Am gleichen Nachmittag hatten Investor und Stiftung zu einer Informationsrunde in die St.-Matthäus-Kirche eingeladen. Allerdings war der Termin nur auf der Internetseite zu dem Projekt zu finden gewesen. So verloren sich im großen Kirchenraum nur wenige Zuhörer. Dabei hätte die Flut an Informationen vielleicht den einen oder anderen Zweifler des Projektes dazu gebracht, zu überlegen, ob es nicht doch Sinn ergibt, was die Graf-Recke-Stiftung in dem früheren Hildegardisheim plant.

In dem weitläufigen ehemaligen Altenzentrum, das wegen einer gesetzlichen Änderung für diesen Zweck nicht mehr genutzt werden darf, will die Graf-Recke-Stiftung ein Angebot vor allem für Kinder, Jugendliche und ihre Eltern aufbauen, die Probleme im familiären Miteinander haben.
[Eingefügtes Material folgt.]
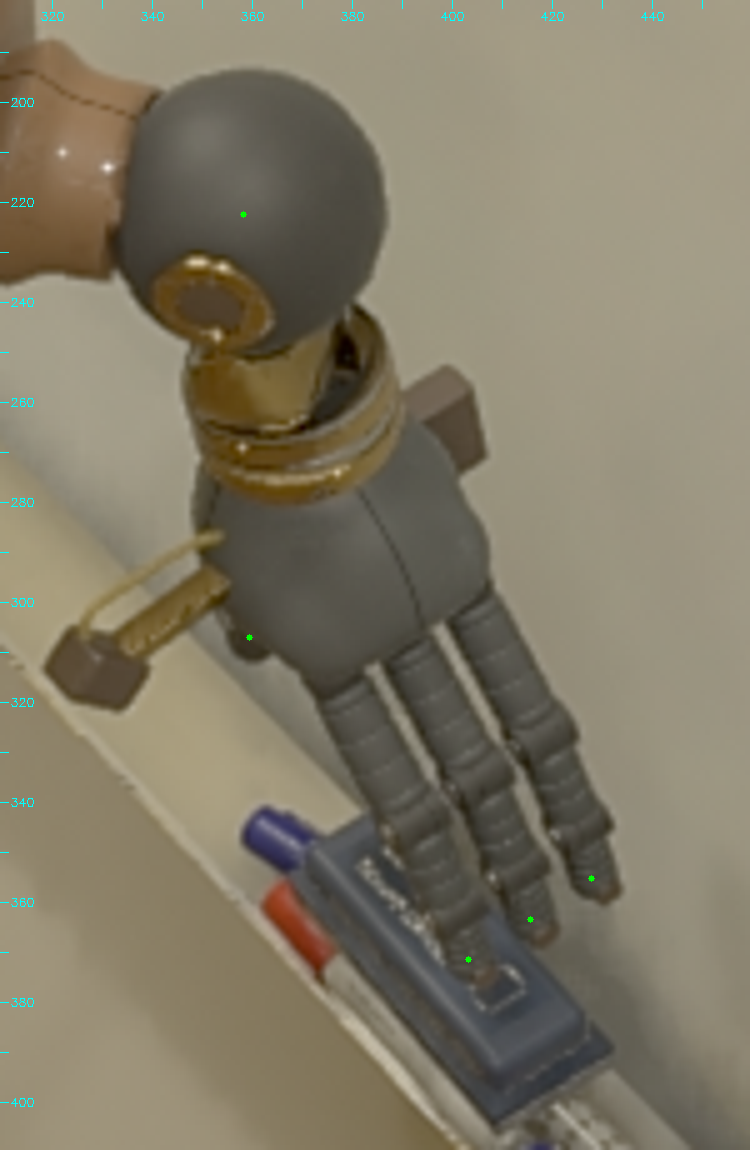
Unter anderem sollen bis zu sechs Familien Platz haben, die in einem drei- bis sechsmonatigen Prozess mit Unterstützung von Pädagogen und Therapeuten wieder zueinander finden sollen.
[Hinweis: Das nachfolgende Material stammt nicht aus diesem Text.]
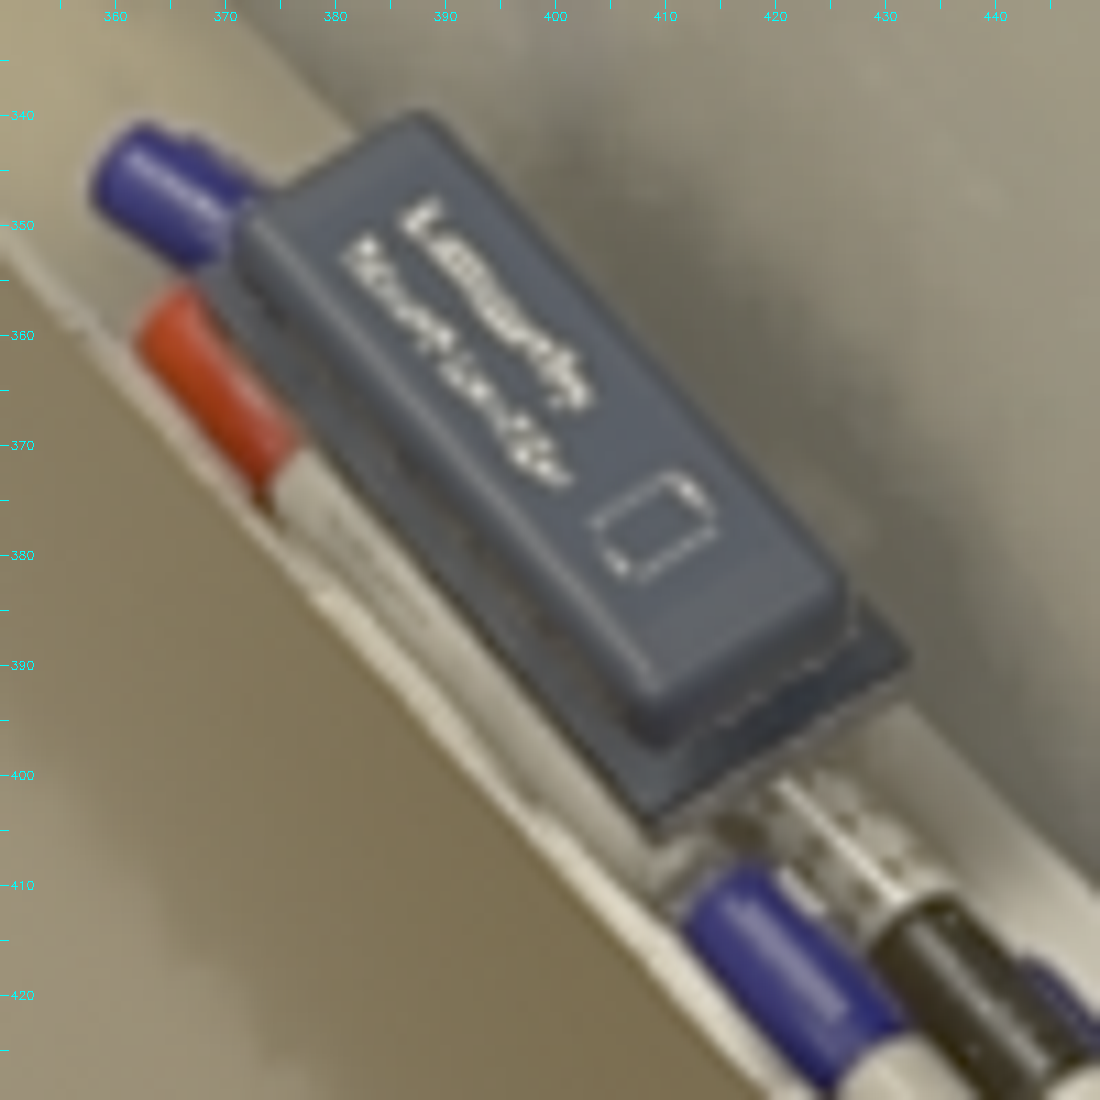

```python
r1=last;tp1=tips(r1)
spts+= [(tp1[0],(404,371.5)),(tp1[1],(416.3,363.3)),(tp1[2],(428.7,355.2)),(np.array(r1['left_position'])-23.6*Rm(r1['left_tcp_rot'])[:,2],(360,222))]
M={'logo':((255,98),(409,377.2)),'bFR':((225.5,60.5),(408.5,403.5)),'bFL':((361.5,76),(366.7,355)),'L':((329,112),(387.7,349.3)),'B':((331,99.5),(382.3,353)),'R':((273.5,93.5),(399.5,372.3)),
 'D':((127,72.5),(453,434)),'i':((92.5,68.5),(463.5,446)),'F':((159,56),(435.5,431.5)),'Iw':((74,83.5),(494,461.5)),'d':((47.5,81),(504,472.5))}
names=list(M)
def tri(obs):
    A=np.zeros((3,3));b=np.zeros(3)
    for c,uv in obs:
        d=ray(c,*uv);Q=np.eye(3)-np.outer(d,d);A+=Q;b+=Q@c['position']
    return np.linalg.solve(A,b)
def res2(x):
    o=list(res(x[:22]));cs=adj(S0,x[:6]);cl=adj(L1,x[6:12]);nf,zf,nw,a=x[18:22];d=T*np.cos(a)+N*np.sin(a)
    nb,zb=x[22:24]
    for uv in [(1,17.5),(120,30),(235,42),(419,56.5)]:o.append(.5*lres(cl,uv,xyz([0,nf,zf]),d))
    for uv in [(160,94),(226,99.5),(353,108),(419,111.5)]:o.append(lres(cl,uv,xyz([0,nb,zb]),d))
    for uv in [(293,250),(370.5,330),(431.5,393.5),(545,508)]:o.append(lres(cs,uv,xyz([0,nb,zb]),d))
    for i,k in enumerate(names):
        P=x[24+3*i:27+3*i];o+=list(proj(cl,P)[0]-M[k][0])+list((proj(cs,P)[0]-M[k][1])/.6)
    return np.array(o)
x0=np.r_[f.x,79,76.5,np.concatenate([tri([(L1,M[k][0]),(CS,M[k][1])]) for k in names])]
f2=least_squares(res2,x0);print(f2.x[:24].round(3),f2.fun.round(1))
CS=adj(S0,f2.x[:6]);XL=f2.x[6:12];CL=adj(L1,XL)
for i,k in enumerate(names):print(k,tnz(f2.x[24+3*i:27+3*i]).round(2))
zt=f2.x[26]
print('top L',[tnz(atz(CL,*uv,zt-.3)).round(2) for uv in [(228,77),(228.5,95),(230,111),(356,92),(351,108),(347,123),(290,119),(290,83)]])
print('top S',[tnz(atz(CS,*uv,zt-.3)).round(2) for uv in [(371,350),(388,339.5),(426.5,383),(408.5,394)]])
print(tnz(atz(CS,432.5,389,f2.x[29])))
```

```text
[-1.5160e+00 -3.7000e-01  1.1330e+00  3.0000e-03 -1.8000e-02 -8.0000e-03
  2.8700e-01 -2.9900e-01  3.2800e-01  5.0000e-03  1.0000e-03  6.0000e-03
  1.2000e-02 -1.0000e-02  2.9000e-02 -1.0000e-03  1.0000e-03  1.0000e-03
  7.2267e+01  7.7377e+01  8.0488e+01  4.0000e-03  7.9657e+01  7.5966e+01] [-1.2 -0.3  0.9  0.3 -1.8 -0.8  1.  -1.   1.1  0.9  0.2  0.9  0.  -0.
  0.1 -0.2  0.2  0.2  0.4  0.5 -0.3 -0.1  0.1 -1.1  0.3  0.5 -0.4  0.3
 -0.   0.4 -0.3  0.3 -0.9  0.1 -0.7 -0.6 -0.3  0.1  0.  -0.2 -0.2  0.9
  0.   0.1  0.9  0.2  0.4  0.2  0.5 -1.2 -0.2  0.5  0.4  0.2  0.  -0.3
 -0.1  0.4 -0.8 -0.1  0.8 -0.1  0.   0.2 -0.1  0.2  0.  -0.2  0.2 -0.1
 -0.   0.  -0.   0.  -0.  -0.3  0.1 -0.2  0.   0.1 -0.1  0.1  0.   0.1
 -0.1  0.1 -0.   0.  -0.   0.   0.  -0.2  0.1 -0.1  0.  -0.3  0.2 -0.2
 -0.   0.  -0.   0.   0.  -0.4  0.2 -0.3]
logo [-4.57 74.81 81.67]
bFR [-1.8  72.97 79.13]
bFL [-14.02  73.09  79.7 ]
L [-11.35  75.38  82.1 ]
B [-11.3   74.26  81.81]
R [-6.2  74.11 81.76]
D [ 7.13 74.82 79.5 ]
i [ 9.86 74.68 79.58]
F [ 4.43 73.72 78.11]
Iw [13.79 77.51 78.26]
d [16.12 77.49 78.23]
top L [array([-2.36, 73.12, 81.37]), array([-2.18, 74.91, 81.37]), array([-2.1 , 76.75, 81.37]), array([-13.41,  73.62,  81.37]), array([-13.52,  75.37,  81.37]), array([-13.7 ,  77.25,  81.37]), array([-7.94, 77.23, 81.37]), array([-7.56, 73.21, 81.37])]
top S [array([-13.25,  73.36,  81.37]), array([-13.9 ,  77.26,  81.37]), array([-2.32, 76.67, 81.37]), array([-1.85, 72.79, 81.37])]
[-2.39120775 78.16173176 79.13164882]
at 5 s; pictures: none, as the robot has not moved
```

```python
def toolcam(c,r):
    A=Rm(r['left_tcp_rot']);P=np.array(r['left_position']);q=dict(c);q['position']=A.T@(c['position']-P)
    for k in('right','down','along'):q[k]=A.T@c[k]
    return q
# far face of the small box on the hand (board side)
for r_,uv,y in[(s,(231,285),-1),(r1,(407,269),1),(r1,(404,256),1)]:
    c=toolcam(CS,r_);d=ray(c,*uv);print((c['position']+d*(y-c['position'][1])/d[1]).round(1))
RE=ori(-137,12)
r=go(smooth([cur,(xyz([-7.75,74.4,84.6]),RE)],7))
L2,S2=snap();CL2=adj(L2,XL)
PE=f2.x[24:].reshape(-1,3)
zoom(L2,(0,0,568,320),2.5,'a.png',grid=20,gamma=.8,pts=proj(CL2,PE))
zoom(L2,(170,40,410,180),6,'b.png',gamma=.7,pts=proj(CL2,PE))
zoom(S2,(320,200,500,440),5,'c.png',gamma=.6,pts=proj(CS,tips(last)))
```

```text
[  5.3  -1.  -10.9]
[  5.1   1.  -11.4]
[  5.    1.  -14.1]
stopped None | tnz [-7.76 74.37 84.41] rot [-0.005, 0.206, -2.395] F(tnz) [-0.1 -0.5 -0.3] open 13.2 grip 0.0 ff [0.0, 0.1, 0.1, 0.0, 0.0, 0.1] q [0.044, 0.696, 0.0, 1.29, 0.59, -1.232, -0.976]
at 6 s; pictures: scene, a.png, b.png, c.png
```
In einem weiteren Trakt können sieben Kinder im Alter von fünf bis zwölf Jahren einen zeitlich befristeten Unterschlupf finden. In der Zeit ihres betreuten Aufenthaltes soll geklärt werden, unter welchen Voraussetzungen sie wieder zurück in ihre Familien können. Für Menschen mit einer geistigen Behinderung, die unter Betreuung eigenständig leben können, werden in einem Flügel aus den ehemaligen Bewohnerzimmern acht kleine Appartements entstehen. Auch hier gibt es laut Stiftung eine starke Nachfrage. Zudem soll ein Sozialarbeiter integriert werden, der sich um Probleme in ganz Garath kümmern könnte. Nachdem die BV die Befreiung aus der ehemaligen Nutzung erteilt hat, kann die Graf-Recke-Stiftung nun in die Feinkonzeption gehen.